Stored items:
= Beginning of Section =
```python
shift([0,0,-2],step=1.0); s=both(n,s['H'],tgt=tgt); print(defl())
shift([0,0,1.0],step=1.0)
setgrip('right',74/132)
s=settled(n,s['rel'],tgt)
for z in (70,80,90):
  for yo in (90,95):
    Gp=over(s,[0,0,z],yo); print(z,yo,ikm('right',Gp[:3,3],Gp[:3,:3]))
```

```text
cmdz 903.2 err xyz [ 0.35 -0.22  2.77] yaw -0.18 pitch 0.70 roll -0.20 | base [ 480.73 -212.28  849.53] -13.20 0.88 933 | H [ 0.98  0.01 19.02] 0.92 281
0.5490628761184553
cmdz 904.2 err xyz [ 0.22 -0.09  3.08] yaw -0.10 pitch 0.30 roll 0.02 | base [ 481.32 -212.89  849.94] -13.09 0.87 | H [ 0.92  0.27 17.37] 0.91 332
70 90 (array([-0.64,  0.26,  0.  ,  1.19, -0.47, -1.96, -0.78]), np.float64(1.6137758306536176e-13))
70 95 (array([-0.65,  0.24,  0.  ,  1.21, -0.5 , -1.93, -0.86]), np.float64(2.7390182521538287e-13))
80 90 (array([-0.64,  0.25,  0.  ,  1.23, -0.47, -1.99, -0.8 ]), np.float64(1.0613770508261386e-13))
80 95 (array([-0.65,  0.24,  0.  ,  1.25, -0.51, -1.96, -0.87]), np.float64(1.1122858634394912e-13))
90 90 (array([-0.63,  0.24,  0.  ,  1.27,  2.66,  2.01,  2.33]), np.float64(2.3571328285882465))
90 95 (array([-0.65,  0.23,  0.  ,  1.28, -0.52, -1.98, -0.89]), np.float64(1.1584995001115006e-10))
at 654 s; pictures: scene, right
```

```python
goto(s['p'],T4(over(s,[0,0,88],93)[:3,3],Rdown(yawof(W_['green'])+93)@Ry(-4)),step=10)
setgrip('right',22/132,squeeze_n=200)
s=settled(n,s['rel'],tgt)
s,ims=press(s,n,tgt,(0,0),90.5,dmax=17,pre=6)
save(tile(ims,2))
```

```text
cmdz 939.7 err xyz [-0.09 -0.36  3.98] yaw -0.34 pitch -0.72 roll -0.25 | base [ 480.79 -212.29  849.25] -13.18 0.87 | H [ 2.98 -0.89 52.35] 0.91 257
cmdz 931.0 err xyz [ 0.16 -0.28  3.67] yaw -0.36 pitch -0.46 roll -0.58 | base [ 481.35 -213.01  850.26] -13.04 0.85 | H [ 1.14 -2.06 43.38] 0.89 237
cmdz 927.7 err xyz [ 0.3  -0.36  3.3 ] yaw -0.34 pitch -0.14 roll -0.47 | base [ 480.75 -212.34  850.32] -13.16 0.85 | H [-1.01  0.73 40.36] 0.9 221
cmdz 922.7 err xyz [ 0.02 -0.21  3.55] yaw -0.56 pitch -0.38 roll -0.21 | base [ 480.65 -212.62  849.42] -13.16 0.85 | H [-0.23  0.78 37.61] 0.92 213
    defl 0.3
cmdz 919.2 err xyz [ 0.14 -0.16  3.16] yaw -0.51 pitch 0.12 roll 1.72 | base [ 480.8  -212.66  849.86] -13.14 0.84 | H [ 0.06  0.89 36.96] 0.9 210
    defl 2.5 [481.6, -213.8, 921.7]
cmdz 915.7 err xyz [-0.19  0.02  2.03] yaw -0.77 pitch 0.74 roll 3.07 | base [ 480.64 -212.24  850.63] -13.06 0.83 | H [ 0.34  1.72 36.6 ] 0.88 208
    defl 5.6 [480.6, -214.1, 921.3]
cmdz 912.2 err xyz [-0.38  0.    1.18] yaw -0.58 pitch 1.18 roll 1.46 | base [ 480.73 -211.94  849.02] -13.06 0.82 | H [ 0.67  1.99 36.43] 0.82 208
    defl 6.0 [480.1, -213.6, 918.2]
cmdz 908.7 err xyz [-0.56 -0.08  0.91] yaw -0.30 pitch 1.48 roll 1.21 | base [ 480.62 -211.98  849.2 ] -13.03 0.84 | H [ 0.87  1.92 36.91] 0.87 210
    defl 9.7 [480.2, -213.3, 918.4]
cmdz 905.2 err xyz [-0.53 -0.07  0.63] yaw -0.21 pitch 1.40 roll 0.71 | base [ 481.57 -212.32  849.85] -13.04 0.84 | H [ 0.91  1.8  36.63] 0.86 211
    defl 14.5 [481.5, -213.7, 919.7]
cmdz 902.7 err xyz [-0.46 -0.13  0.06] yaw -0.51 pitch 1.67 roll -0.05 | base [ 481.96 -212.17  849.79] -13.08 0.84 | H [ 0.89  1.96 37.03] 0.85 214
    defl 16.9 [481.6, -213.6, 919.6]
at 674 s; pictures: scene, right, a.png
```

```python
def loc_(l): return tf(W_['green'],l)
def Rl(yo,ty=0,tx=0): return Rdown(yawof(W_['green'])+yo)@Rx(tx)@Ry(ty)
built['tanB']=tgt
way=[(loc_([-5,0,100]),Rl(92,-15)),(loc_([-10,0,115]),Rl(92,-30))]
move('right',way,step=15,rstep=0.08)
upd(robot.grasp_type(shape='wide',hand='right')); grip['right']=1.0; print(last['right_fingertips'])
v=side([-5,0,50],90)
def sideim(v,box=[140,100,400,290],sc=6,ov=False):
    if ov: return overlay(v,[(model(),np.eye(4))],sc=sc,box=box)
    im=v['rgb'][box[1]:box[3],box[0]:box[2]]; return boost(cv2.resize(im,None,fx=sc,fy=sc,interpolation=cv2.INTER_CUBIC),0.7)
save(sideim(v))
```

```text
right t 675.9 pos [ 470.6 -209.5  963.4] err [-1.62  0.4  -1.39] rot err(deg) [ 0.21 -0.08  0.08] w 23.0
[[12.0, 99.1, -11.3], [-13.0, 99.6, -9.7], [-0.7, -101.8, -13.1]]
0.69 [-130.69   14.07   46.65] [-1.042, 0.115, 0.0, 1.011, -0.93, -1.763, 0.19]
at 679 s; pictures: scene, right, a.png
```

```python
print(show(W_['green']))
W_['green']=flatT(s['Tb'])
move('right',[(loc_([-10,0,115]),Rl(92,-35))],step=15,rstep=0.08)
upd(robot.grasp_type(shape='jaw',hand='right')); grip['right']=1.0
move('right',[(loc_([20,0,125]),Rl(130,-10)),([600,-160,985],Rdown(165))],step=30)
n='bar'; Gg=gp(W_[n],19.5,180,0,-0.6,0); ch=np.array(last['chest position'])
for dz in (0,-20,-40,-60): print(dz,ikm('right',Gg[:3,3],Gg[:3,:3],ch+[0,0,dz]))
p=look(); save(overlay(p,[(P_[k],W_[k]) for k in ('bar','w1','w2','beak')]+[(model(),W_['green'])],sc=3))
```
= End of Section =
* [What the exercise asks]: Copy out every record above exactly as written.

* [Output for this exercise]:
```python
shift([0,0,-2],step=1.0); s=both(n,s['H'],tgt=tgt); print(defl())
shift([0,0,1.0],step=1.0)
setgrip('right',74/132)
s=settled(n,s['rel'],tgt)
for z in (70,80,90):
  for yo in (90,95):
    Gp=over(s,[0,0,z],yo); print(z,yo,ikm('right',Gp[:3,3],Gp[:3,:3]))
```

```text
cmdz 903.2 err xyz [ 0.35 -0.22  2.77] yaw -0.18 pitch 0.70 roll -0.20 | base [ 480.73 -212.28  849.53] -13.20 0.88 933 | H [ 0.98  0.01 19.02] 0.92 281
0.5490628761184553
cmdz 904.2 err xyz [ 0.22 -0.09  3.08] yaw -0.10 pitch 0.30 roll 0.02 | base [ 481.32 -212.89  849.94] -13.09 0.87 | H [ 0.92  0.27 17.37] 0.91 332
70 90 (array([-0.64,  0.26,  0.  ,  1.19, -0.47, -1.96, -0.78]), np.float64(1.6137758306536176e-13))
70 95 (array([-0.65,  0.24,  0.  ,  1.21, -0.5 , -1.93, -0.86]), np.float64(2.7390182521538287e-13))
80 90 (array([-0.64,  0.25,  0.  ,  1.23, -0.47, -1.99, -0.8 ]), np.float64(1.0613770508261386e-13))
80 95 (array([-0.65,  0.24,  0.  ,  1.25, -0.51, -1.96, -0.87]), np.float64(1.1122858634394912e-13))
90 90 (array([-0.63,  0.24,  0.  ,  1.27,  2.66,  2.01,  2.33]), np.float64(2.3571328285882465))
90 95 (array([-0.65,  0.23,  0.  ,  1.28, -0.52, -1.98, -0.89]), np.float64(1.1584995001115006e-10))
at 654 s; pictures: scene, right
```

```python
goto(s['p'],T4(over(s,[0,0,88],93)[:3,3],Rdown(yawof(W_['green'])+93)@Ry(-4)),step=10)
setgrip('right',22/132,squeeze_n=200)
s=settled(n,s['rel'],tgt)
s,ims=press(s,n,tgt,(0,0),90.5,dmax=17,pre=6)
save(tile(ims,2))
```

```text
cmdz 939.7 err xyz [-0.09 -0.36  3.98] yaw -0.34 pitch -0.72 roll -0.25 | base [ 480.79 -212.29  849.25] -13.18 0.87 | H [ 2.98 -0.89 52.35] 0.91 257
cmdz 931.0 err xyz [ 0.16 -0.28  3.67] yaw -0.36 pitch -0.46 roll -0.58 | base [ 481.35 -213.01  850.26] -13.04 0.85 | H [ 1.14 -2.06 43.38] 0.89 237
cmdz 927.7 err xyz [ 0.3  -0.36  3.3 ] yaw -0.34 pitch -0.14 roll -0.47 | base [ 480.75 -212.34  850.32] -13.16 0.85 | H [-1.01  0.73 40.36] 0.9 221
cmdz 922.7 err xyz [ 0.02 -0.21  3.55] yaw -0.56 pitch -0.38 roll -0.21 | base [ 480.65 -212.62  849.42] -13.16 0.85 | H [-0.23  0.78 37.61] 0.92 213
    defl 0.3
cmdz 919.2 err xyz [ 0.14 -0.16  3.16] yaw -0.51 pitch 0.12 roll 1.72 | base [ 480.8  -212.66  849.86] -13.14 0.84 | H [ 0.06  0.89 36.96] 0.9 210
    defl 2.5 [481.6, -213.8, 921.7]
cmdz 915.7 err xyz [-0.19  0.02  2.03] yaw -0.77 pitch 0.74 roll 3.07 | base [ 480.64 -212.24  850.63] -13.06 0.83 | H [ 0.34  1.72 36.6 ] 0.88 208
    defl 5.6 [480.6, -214.1, 921.3]
cmdz 912.2 err xyz [-0.38  0.    1.18] yaw -0.58 pitch 1.18 roll 1.46 | base [ 480.73 -211.94  849.02] -13.06 0.82 | H [ 0.67  1.99 36.43] 0.82 208
    defl 6.0 [480.1, -213.6, 918.2]
cmdz 908.7 err xyz [-0.56 -0.08  0.91] yaw -0.30 pitch 1.48 roll 1.21 | base [ 480.62 -211.98  849.2 ] -13.03 0.84 | H [ 0.87  1.92 36.91] 0.87 210
    defl 9.7 [480.2, -213.3, 918.4]
cmdz 905.2 err xyz [-0.53 -0.07  0.63] yaw -0.21 pitch 1.40 roll 0.71 | base [ 481.57 -212.32  849.85] -13.04 0.84 | H [ 0.91  1.8  36.63] 0.86 211
    defl 14.5 [481.5, -213.7, 919.7]
cmdz 902.7 err xyz [-0.46 -0.13  0.06] yaw -0.51 pitch 1.67 roll -0.05 | base [ 481.96 -212.17  849.79] -13.08 0.84 | H [ 0.89  1.96 37.03] 0.85 214
    defl 16.9 [481.6, -213.6, 919.6]
at 674 s; pictures: scene, right, a.png
```

```python
def loc_(l): return tf(W_['green'],l)
def Rl(yo,ty=0,tx=0): return Rdown(yawof(W_['green'])+yo)@Rx(tx)@Ry(ty)
built['tanB']=tgt
way=[(loc_([-5,0,100]),Rl(92,-15)),(loc_([-10,0,115]),Rl(92,-30))]
move('right',way,step=15,rstep=0.08)
upd(robot.grasp_type(shape='wide',hand='right')); grip['right']=1.0; print(last['right_fingertips'])
v=side([-5,0,50],90)
def sideim(v,box=[140,100,400,290],sc=6,ov=False):
    if ov: return overlay(v,[(model(),np.eye(4))],sc=sc,box=box)
    im=v['rgb'][box[1]:box[3],box[0]:box[2]]; return boost(cv2.resize(im,None,fx=sc,fy=sc,interpolation=cv2.INTER_CUBIC),0.7)
save(sideim(v))
```

```text
right t 675.9 pos [ 470.6 -209.5  963.4] err [-1.62  0.4  -1.39] rot err(deg) [ 0.21 -0.08  0.08] w 23.0
[[12.0, 99.1, -11.3], [-13.0, 99.6, -9.7], [-0.7, -101.8, -13.1]]
0.69 [-130.69   14.07   46.65] [-1.042, 0.115, 0.0, 1.011, -0.93, -1.763, 0.19]
at 679 s; pictures: scene, right, a.png
```

```python
print(show(W_['green']))
W_['green']=flatT(s['Tb'])
move('right',[(loc_([-10,0,115]),Rl(92,-35))],step=15,rstep=0.08)
upd(robot.grasp_type(shape='jaw',hand='right')); grip['right']=1.0
move('right',[(loc_([20,0,125]),Rl(130,-10)),([600,-160,985],Rdown(165))],step=30)
n='bar'; Gg=gp(W_[n],19.5,180,0,-0.6,0); ch=np.array(last['chest position'])
for dz in (0,-20,-40,-60): print(dz,ikm('right',Gg[:3,3],Gg[:3,:3],ch+[0,0,dz]))
p=look(); save(overlay(p,[(P_[k],W_[k]) for k in ('bar','w1','w2','beak')]+[(model(),W_['green'])],sc=3))
```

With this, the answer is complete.